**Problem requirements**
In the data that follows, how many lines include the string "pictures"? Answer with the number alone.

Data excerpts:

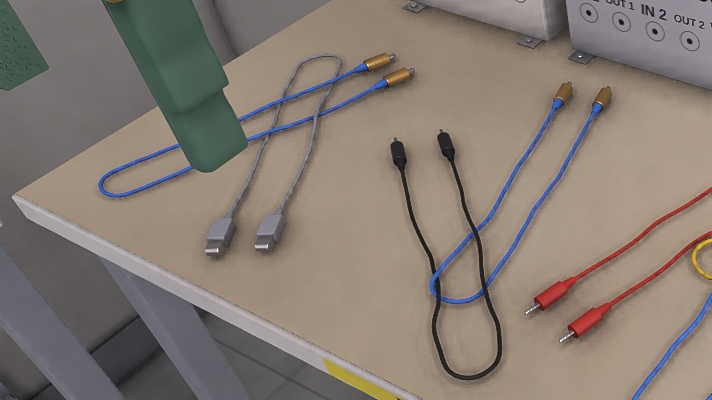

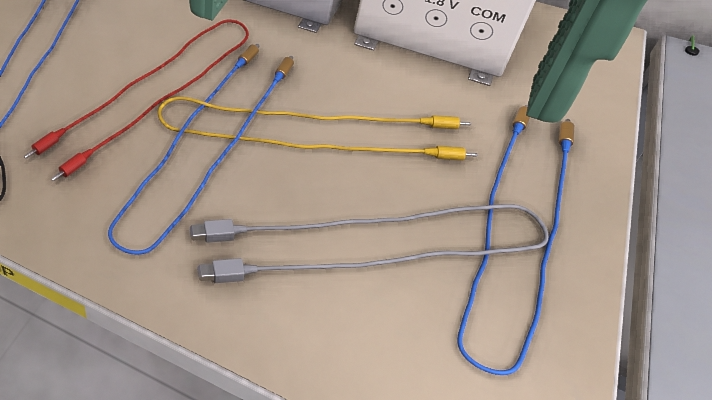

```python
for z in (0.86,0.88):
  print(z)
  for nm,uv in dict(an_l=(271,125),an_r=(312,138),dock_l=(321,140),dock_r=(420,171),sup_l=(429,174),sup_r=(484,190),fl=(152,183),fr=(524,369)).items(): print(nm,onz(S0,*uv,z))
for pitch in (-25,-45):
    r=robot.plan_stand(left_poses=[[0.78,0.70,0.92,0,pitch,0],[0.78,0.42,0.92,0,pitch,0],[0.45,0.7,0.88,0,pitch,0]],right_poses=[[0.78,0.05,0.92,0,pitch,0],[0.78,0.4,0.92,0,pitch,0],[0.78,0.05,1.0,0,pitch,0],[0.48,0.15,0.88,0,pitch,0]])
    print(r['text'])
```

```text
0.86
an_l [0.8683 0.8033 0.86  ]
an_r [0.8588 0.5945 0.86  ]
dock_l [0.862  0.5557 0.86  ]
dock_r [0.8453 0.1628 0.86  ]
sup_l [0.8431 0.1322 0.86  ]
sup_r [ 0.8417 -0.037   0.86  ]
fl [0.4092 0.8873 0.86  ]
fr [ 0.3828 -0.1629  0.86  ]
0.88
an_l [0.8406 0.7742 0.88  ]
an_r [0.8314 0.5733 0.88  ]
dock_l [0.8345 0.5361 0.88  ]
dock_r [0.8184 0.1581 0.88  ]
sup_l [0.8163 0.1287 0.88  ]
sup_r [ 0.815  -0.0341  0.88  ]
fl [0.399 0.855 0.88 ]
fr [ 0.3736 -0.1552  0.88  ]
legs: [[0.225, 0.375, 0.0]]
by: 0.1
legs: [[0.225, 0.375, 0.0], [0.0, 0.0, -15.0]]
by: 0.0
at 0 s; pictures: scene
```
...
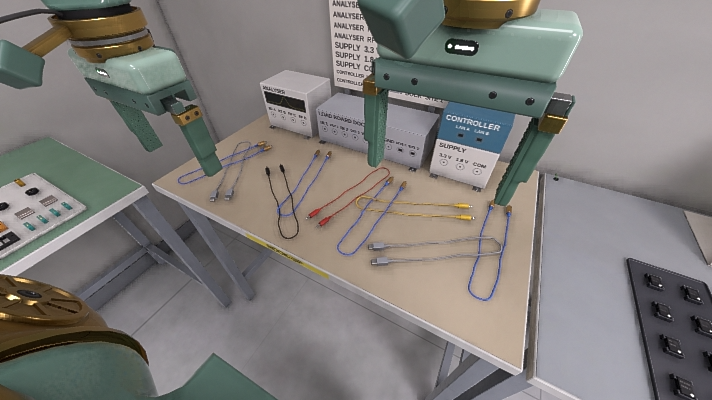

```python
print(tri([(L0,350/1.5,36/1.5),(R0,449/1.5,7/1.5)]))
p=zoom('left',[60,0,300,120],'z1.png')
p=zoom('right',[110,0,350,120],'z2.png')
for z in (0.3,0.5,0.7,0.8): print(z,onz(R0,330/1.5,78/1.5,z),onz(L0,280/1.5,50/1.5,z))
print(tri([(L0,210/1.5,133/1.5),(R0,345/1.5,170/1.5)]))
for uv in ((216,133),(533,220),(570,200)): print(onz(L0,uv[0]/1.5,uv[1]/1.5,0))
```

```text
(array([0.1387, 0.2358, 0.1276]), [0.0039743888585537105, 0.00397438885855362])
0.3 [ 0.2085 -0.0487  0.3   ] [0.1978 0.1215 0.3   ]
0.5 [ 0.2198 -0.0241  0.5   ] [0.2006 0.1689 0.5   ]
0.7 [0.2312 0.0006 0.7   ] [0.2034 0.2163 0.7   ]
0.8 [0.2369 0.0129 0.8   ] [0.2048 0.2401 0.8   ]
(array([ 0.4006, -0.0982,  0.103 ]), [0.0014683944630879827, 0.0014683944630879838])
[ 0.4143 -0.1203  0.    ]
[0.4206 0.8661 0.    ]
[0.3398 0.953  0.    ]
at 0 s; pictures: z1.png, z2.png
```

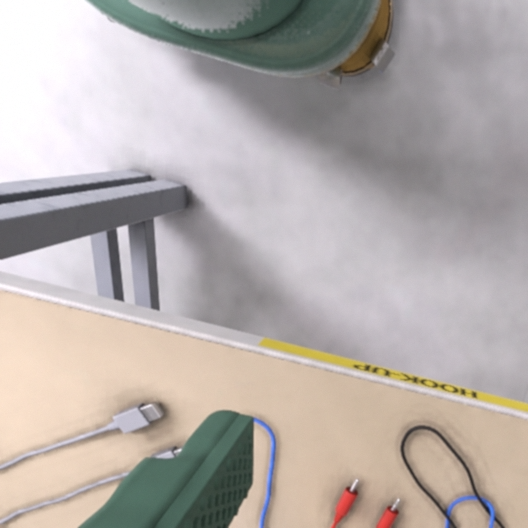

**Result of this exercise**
2